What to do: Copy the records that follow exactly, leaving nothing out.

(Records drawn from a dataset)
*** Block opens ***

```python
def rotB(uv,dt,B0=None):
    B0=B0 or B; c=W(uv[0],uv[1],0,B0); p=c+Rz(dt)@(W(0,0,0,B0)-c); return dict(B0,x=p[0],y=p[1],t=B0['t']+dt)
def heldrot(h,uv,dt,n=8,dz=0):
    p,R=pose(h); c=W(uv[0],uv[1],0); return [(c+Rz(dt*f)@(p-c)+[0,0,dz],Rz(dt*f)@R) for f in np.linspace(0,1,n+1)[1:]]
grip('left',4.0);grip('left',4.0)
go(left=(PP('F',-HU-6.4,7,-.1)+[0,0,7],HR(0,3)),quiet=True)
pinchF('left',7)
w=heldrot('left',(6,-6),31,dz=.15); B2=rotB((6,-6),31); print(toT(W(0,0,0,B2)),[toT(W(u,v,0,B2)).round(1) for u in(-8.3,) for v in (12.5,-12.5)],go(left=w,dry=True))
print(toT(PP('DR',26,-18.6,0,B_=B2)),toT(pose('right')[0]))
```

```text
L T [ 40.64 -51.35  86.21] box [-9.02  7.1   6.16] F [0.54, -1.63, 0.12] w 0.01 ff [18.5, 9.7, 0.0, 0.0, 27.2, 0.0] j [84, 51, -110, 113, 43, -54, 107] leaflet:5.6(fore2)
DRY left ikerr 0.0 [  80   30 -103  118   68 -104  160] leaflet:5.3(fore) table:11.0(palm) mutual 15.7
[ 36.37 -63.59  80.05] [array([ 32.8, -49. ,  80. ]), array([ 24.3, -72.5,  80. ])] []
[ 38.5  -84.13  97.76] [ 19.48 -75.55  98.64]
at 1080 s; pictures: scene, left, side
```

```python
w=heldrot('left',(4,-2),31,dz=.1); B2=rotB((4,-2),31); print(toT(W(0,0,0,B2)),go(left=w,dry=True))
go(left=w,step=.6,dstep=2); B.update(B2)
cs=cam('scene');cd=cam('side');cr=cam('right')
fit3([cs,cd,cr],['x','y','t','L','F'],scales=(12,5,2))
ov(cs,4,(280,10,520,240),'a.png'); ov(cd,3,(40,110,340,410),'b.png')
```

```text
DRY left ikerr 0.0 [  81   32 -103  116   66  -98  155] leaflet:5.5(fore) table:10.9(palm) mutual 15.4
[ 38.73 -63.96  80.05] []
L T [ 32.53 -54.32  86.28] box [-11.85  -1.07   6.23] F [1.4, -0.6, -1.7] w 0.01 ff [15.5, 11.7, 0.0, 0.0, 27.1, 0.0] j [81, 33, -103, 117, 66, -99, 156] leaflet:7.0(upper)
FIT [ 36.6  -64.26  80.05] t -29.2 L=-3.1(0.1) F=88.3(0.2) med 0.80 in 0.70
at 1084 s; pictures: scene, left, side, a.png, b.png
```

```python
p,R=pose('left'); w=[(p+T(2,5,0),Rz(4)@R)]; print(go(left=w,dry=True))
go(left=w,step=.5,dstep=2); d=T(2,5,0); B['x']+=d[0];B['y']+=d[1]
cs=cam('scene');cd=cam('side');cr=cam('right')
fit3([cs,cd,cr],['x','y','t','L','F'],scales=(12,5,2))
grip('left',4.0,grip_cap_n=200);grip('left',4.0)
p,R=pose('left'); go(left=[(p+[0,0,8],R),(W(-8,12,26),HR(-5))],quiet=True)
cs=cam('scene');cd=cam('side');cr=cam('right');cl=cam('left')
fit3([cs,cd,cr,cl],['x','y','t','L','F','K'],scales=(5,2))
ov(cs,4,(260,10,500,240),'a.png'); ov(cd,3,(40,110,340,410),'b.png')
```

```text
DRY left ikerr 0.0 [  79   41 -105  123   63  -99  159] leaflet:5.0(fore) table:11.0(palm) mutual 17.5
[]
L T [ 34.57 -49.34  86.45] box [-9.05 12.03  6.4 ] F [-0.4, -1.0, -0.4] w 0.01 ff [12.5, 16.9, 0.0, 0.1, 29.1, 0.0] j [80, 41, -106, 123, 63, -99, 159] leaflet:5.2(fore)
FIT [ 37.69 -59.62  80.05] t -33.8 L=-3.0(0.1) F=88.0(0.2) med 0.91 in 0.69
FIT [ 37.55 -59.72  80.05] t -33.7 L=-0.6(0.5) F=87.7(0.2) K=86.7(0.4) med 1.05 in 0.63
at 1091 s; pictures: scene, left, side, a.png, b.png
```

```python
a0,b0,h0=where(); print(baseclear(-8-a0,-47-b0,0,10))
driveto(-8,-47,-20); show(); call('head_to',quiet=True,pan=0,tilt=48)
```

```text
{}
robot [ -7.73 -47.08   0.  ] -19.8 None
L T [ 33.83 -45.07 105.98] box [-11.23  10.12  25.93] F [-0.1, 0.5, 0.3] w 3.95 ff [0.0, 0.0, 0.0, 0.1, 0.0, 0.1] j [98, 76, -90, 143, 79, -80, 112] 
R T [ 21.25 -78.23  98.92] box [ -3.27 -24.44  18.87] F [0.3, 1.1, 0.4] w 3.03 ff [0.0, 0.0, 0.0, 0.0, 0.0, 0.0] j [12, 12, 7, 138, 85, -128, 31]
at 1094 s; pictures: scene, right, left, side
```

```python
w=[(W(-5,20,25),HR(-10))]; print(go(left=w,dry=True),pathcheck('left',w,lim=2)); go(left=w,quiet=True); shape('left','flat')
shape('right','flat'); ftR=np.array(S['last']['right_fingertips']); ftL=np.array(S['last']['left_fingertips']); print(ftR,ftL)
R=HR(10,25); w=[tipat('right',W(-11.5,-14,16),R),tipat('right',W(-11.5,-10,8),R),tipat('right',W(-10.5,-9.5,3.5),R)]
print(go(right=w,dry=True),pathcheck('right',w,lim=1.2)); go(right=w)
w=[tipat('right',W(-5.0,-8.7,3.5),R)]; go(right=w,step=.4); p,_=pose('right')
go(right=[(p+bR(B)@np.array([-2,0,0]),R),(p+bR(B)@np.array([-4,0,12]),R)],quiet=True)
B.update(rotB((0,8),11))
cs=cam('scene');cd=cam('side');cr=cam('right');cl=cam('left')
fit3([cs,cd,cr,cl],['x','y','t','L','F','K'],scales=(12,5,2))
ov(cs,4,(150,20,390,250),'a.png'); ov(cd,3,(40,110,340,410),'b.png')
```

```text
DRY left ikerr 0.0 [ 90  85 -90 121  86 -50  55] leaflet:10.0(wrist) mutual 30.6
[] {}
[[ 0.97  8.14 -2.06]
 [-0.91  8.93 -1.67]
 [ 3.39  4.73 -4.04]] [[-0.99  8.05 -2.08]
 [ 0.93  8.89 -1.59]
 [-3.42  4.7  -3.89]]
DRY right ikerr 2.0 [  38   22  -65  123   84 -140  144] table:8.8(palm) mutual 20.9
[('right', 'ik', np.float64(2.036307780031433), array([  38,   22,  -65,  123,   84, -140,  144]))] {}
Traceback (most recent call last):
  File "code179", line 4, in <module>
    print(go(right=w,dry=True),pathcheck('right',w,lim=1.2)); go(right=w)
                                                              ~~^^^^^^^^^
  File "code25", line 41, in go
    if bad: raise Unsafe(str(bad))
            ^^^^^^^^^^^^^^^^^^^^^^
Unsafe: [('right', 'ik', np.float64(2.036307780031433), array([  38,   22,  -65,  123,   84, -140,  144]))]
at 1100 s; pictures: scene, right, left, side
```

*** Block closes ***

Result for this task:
```python
def rotB(uv,dt,B0=None):
    B0=B0 or B; c=W(uv[0],uv[1],0,B0); p=c+Rz(dt)@(W(0,0,0,B0)-c); return dict(B0,x=p[0],y=p[1],t=B0['t']+dt)
def heldrot(h,uv,dt,n=8,dz=0):
    p,R=pose(h); c=W(uv[0],uv[1],0); return [(c+Rz(dt*f)@(p-c)+[0,0,dz],Rz(dt*f)@R) for f in np.linspace(0,1,n+1)[1:]]
grip('left',4.0);grip('left',4.0)
go(left=(PP('F',-HU-6.4,7,-.1)+[0,0,7],HR(0,3)),quiet=True)
pinchF('left',7)
w=heldrot('left',(6,-6),31,dz=.15); B2=rotB((6,-6),31); print(toT(W(0,0,0,B2)),[toT(W(u,v,0,B2)).round(1) for u in(-8.3,) for v in (12.5,-12.5)],go(left=w,dry=True))
print(toT(PP('DR',26,-18.6,0,B_=B2)),toT(pose('right')[0]))
```

```text
L T [ 40.64 -51.35  86.21] box [-9.02  7.1   6.16] F [0.54, -1.63, 0.12] w 0.01 ff [18.5, 9.7, 0.0, 0.0, 27.2, 0.0] j [84, 51, -110, 113, 43, -54, 107] leaflet:5.6(fore2)
DRY left ikerr 0.0 [  80   30 -103  118   68 -104  160] leaflet:5.3(fore) table:11.0(palm) mutual 15.7
[ 36.37 -63.59  80.05] [array([ 32.8, -49. ,  80. ]), array([ 24.3, -72.5,  80. ])] []
[ 38.5  -84.13  97.76] [ 19.48 -75.55  98.64]
at 1080 s; pictures: scene, left, side
```

```python
w=heldrot('left',(4,-2),31,dz=.1); B2=rotB((4,-2),31); print(toT(W(0,0,0,B2)),go(left=w,dry=True))
go(left=w,step=.6,dstep=2); B.update(B2)
cs=cam('scene');cd=cam('side');cr=cam('right')
fit3([cs,cd,cr],['x','y','t','L','F'],scales=(12,5,2))
ov(cs,4,(280,10,520,240),'a.png'); ov(cd,3,(40,110,340,410),'b.png')
```

```text
DRY left ikerr 0.0 [  81   32 -103  116   66  -98  155] leaflet:5.5(fore) table:10.9(palm) mutual 15.4
[ 38.73 -63.96  80.05] []
L T [ 32.53 -54.32  86.28] box [-11.85  -1.07   6.23] F [1.4, -0.6, -1.7] w 0.01 ff [15.5, 11.7, 0.0, 0.0, 27.1, 0.0] j [81, 33, -103, 117, 66, -99, 156] leaflet:7.0(upper)
FIT [ 36.6  -64.26  80.05] t -29.2 L=-3.1(0.1) F=88.3(0.2) med 0.80 in 0.70
at 1084 s; pictures: scene, left, side, a.png, b.png
```

```python
p,R=pose('left'); w=[(p+T(2,5,0),Rz(4)@R)]; print(go(left=w,dry=True))
go(left=w,step=.5,dstep=2); d=T(2,5,0); B['x']+=d[0];B['y']+=d[1]
cs=cam('scene');cd=cam('side');cr=cam('right')
fit3([cs,cd,cr],['x','y','t','L','F'],scales=(12,5,2))
grip('left',4.0,grip_cap_n=200);grip('left',4.0)
p,R=pose('left'); go(left=[(p+[0,0,8],R),(W(-8,12,26),HR(-5))],quiet=True)
cs=cam('scene');cd=cam('side');cr=cam('right');cl=cam('left')
fit3([cs,cd,cr,cl],['x','y','t','L','F','K'],scales=(5,2))
ov(cs,4,(260,10,500,240),'a.png'); ov(cd,3,(40,110,340,410),'b.png')
```

```text
DRY left ikerr 0.0 [  79   41 -105  123   63  -99  159] leaflet:5.0(fore) table:11.0(palm) mutual 17.5
[]
L T [ 34.57 -49.34  86.45] box [-9.05 12.03  6.4 ] F [-0.4, -1.0, -0.4] w 0.01 ff [12.5, 16.9, 0.0, 0.1, 29.1, 0.0] j [80, 41, -106, 123, 63, -99, 159] leaflet:5.2(fore)
FIT [ 37.69 -59.62  80.05] t -33.8 L=-3.0(0.1) F=88.0(0.2) med 0.91 in 0.69
FIT [ 37.55 -59.72  80.05] t -33.7 L=-0.6(0.5) F=87.7(0.2) K=86.7(0.4) med 1.05 in 0.63
at 1091 s; pictures: scene, left, side, a.png, b.png
```

```python
a0,b0,h0=where(); print(baseclear(-8-a0,-47-b0,0,10))
driveto(-8,-47,-20); show(); call('head_to',quiet=True,pan=0,tilt=48)
```

```text
{}
robot [ -7.73 -47.08   0.  ] -19.8 None
L T [ 33.83 -45.07 105.98] box [-11.23  10.12  25.93] F [-0.1, 0.5, 0.3] w 3.95 ff [0.0, 0.0, 0.0, 0.1, 0.0, 0.1] j [98, 76, -90, 143, 79, -80, 112] 
R T [ 21.25 -78.23  98.92] box [ -3.27 -24.44  18.87] F [0.3, 1.1, 0.4] w 3.03 ff [0.0, 0.0, 0.0, 0.0, 0.0, 0.0] j [12, 12, 7, 138, 85, -128, 31]
at 1094 s; pictures: scene, right, left, side
```

```python
w=[(W(-5,20,25),HR(-10))]; print(go(left=w,dry=True),pathcheck('left',w,lim=2)); go(left=w,quiet=True); shape('left','flat')
shape('right','flat'); ftR=np.array(S['last']['right_fingertips']); ftL=np.array(S['last']['left_fingertips']); print(ftR,ftL)
R=HR(10,25); w=[tipat('right',W(-11.5,-14,16),R),tipat('right',W(-11.5,-10,8),R),tipat('right',W(-10.5,-9.5,3.5),R)]
print(go(right=w,dry=True),pathcheck('right',w,lim=1.2)); go(right=w)
w=[tipat('right',W(-5.0,-8.7,3.5),R)]; go(right=w,step=.4); p,_=pose('right')
go(right=[(p+bR(B)@np.array([-2,0,0]),R),(p+bR(B)@np.array([-4,0,12]),R)],quiet=True)
B.update(rotB((0,8),11))
cs=cam('scene');cd=cam('side');cr=cam('right');cl=cam('left')
fit3([cs,cd,cr,cl],['x','y','t','L','F','K'],scales=(12,5,2))
ov(cs,4,(150,20,390,250),'a.png'); ov(cd,3,(40,110,340,410),'b.png')
```

```text
DRY left ikerr 0.0 [ 90  85 -90 121  86 -50  55] leaflet:10.0(wrist) mutual 30.6
[] {}
[[ 0.97  8.14 -2.06]
 [-0.91  8.93 -1.67]
 [ 3.39  4.73 -4.04]] [[-0.99  8.05 -2.08]
 [ 0.93  8.89 -1.59]
 [-3.42  4.7  -3.89]]
DRY right ikerr 2.0 [  38   22  -65  123   84 -140  144] table:8.8(palm) mutual 20.9
[('right', 'ik', np.float64(2.036307780031433), array([  38,   22,  -65,  123,   84, -140,  144]))] {}
Traceback (most recent call last):
  File "code179", line 4, in <module>
    print(go(right=w,dry=True),pathcheck('right',w,lim=1.2)); go(right=w)
                                                              ~~^^^^^^^^^
  File "code25", line 41, in go
    if bad: raise Unsafe(str(bad))
            ^^^^^^^^^^^^^^^^^^^^^^
Unsafe: [('right', 'ik', np.float64(2.036307780031433), array([  38,   22,  -65,  123,   84, -140,  144]))]
at 1100 s; pictures: scene, right, left, side
```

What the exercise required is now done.